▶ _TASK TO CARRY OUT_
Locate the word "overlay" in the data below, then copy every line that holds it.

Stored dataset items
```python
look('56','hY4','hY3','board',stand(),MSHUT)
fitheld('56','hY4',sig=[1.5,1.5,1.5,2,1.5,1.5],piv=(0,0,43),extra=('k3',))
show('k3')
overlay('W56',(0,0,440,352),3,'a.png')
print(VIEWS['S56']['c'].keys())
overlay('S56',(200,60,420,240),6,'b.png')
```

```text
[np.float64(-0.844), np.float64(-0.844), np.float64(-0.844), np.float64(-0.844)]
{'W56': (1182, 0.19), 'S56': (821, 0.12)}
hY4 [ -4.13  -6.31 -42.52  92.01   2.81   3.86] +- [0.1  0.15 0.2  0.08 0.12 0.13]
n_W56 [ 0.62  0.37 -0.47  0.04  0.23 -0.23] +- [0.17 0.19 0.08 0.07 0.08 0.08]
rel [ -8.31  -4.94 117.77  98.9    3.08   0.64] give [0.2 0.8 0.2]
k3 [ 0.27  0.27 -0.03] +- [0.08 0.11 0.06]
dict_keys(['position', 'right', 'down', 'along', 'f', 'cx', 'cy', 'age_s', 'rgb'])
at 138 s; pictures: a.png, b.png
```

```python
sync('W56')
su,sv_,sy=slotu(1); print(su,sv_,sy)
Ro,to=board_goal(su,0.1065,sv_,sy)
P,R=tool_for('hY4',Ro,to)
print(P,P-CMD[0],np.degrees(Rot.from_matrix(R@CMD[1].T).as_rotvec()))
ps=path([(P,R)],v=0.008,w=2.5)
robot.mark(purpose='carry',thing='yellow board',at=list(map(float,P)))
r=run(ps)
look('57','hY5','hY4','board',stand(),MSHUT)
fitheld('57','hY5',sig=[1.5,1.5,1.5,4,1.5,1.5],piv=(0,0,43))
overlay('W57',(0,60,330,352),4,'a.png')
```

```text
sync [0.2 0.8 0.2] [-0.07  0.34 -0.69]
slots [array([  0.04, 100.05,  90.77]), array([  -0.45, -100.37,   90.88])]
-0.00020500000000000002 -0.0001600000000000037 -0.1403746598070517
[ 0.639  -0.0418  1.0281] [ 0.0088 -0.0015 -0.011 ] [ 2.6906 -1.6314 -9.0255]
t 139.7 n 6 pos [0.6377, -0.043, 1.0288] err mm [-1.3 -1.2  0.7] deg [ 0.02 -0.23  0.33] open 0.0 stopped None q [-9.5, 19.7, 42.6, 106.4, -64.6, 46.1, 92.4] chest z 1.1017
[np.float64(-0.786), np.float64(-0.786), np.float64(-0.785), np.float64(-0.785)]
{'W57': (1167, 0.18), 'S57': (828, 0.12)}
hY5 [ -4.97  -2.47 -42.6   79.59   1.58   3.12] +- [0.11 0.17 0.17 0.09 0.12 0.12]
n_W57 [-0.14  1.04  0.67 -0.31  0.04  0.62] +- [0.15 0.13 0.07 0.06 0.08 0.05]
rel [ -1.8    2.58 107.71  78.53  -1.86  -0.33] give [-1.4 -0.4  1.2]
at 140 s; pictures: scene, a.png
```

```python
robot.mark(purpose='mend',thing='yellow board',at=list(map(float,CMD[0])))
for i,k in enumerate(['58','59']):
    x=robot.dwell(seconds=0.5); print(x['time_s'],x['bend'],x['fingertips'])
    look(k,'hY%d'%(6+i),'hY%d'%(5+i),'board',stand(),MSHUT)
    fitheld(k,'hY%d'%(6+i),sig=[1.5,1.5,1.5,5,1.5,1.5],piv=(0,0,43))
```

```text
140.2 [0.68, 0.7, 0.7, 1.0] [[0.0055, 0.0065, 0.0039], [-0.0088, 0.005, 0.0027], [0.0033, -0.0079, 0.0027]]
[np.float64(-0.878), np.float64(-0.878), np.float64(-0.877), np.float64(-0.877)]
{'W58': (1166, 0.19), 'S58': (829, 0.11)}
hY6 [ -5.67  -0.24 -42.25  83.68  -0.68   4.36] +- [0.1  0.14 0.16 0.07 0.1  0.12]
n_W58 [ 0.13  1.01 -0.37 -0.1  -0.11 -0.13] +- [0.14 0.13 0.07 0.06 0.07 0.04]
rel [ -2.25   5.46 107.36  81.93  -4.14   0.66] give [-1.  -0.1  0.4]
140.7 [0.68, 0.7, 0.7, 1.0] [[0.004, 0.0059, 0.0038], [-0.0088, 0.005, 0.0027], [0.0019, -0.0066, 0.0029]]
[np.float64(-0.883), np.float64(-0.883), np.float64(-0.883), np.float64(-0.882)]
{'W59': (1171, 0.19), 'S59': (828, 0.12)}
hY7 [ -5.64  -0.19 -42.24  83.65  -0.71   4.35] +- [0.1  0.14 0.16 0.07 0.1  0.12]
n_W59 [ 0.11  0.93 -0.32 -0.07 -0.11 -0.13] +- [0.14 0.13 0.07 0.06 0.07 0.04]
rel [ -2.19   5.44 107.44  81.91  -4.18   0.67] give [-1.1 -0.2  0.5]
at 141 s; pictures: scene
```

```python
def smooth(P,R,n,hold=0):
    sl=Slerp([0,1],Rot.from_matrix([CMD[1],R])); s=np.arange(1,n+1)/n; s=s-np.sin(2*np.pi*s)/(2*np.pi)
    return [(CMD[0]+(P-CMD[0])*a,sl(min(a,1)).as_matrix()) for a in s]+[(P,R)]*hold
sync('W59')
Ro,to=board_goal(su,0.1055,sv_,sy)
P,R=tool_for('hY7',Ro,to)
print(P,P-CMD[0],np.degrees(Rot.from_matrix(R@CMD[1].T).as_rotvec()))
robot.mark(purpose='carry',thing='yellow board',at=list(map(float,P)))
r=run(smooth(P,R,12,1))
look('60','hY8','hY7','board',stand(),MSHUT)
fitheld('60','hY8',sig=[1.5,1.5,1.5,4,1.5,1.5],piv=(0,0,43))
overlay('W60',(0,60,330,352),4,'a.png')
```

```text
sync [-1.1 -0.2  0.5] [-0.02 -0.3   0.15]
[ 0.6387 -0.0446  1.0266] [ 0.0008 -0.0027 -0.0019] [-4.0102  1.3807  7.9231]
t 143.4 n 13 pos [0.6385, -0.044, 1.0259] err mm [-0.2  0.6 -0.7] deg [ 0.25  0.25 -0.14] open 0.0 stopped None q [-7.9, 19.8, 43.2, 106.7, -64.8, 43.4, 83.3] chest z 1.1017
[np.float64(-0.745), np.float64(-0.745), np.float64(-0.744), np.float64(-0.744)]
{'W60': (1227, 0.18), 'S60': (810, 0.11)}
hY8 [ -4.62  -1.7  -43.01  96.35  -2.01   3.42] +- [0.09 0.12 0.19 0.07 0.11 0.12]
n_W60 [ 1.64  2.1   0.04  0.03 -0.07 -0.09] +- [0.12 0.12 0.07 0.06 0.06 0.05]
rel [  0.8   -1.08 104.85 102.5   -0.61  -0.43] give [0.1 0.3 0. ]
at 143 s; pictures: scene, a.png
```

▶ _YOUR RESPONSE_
overlay('W56',(0,0,440,352),3,'a.png')
overlay('S56',(200,60,420,240),6,'b.png')
overlay('W57',(0,60,330,352),4,'a.png')
overlay('W60',(0,60,330,352),4,'a.png')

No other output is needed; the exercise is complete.